Vous écrivez que la révolution digitale redistribue en profondeur les cartes du marketing.
Il faut comprendre que les marques n'ont plus le monopole. Face à un consommateur qui a changé, elles expérimentent et inventent le marketing de demain. Elles créent les conditions du dialogue et prennent en compte les nouvelles facettes du consommateur. Elles doivent tenter des choses nouvelles et s'inviter dans la conversation. Et, par leur marketing, tenter de s'immiscer dans celle-ci. Internet est un média qui engendre toutes ces nouvelles possibilités et qui permet de créer de la valeur pour le consommateur. Et donc de la préférence.

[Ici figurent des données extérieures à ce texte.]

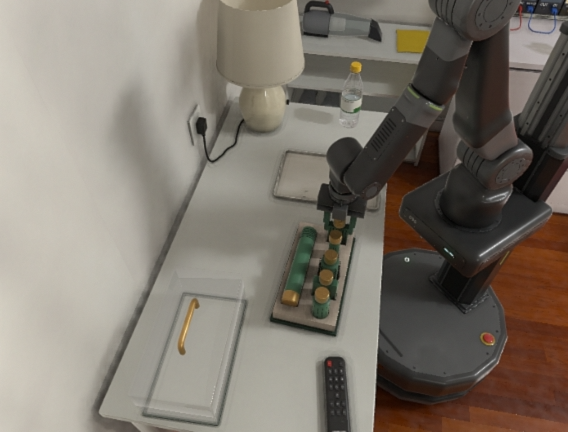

Toujours dans la veine du digital, doit-on parier sur le mobile?
Le téléphone mobile est en passe de devenir un média à part entière. Ses utilisations en marketing vont se développer.
Et c'est dans le domaine du géomarketing et des services que la publicité sur mobile semble avoir le plus d'avenir. Notamment avec la géolocalisation.

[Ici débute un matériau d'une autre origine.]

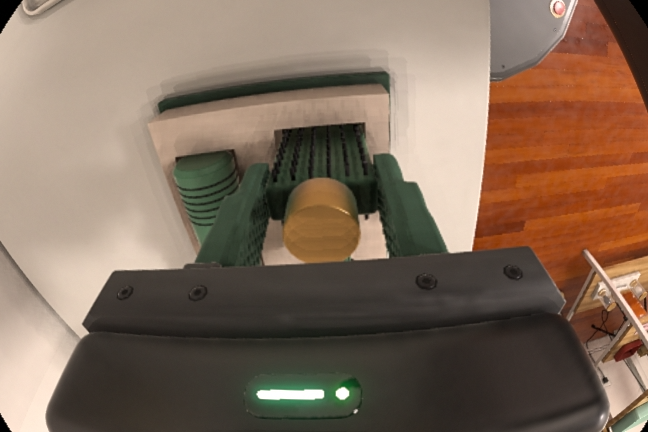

Orange a initié ce concept avec Sébastien Chabal. L'opération permet de passer du mobile à un site internet (www.chabal-le-duel.com). Ce type d'opérations permet de construire des bases de données très qualifiées, d'impliquer les consommateurs et de créer du lien. Elles préfigurent surtout l'utilisation du téléphone mobile en marketing dans les années à venir.

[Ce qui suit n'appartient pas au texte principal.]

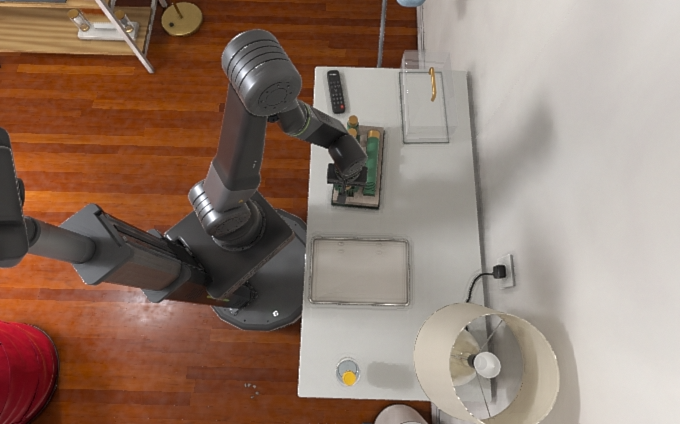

Les marques ont-elles de l'audace?
Avec la crise, il est bien sûr difficile d'être audacieux. Néanmoins c'est important. Il faut prendre de l'avance en osant des choses nouvelles. Parce que justement le marketing traditionnel est fragilisé, l'expérimentation de choses nouvelles est souhaitable. Que ce soit dans la cocréation de contenus, dans le brand content, dans la création de communautés, de réseaux sociaux, il y a des tas de champs à défricher.
Internet facilite-t-il l'audace marketing?
Oui, ce média s'y prête très bien. La notion de réseaux sociaux et de conversation est spécifique au Web. Car il faut être dans la conversation et la piloter habilement.
Quelles sont les audaces qui vous ont le plus séduit?
Starbucks a lancé «my Starbucks idea». Ce n'est rien de plus que la bonne vieille boîte à idées réactualisée. L'enseigne propose également du brand content. Elle a produit le dernier album de Paul Mc Cartney. Elle vend des disques qui correspondent à l'état d'esprit de la marque. Tout cela rentre en résonance avec l'expérience en magasin. Car, encore une fois, on ne peut plus se contenter des théories des années cinquante telles que «repetition is persuasion» ou du marketing de «la part de cerveau disponible». Il faut aller au-delà pour séduire les consommateurs et préserver la valeur d'envie. C'est un enjeu capital du marketing d'aujourd'hui. Réussir à se réinventer, à se réinitialiser pour essayer de poser les bases d'un nouveau marketing.
Comment?
En réinventant toutes les grandes facettes du marketing. Du mode de segmentation à la prise en compte de la montée en puissance du consommateur «vert», en passant par la lecture des cibles qui sont plus complexes ou la réflexion sur l'après-crise... Un tas de questions se posent. La priorité étant de réinventer un marketing créatif et de trouver de nouvelles solutions. Dans tous les cas, le marketing va être darwiniste.
C'est-à-dire?
Nous sommes dans une période charnière où les cartes vont être redistribuées. Le top ten des marques mondiales, voire le top 50, ne sera pas le même dans dix ans. Les marques vont se repositionner en fonction des choix qu'elles auront faits aujourd'hui. Cela peut laisser des opportunités pour les nouveaux entrants et challenger les marques établies. Une grande majorité de marques a besoin de faire sa révolution culturelle.
Par quoi passera cette révolution?
Par la créativité, l'inventivité et la prise de risques. Dans son discours aux étudiants de Stanford il y a quatre ans, Steve Job concluait en disant «Stay hungry, Stay foolish» (Ayez faim, soyez fou). C'est cette culture-là qu'il faut essayer de répandre chez les jeunes générations, et pas seulement la méthode des 4P.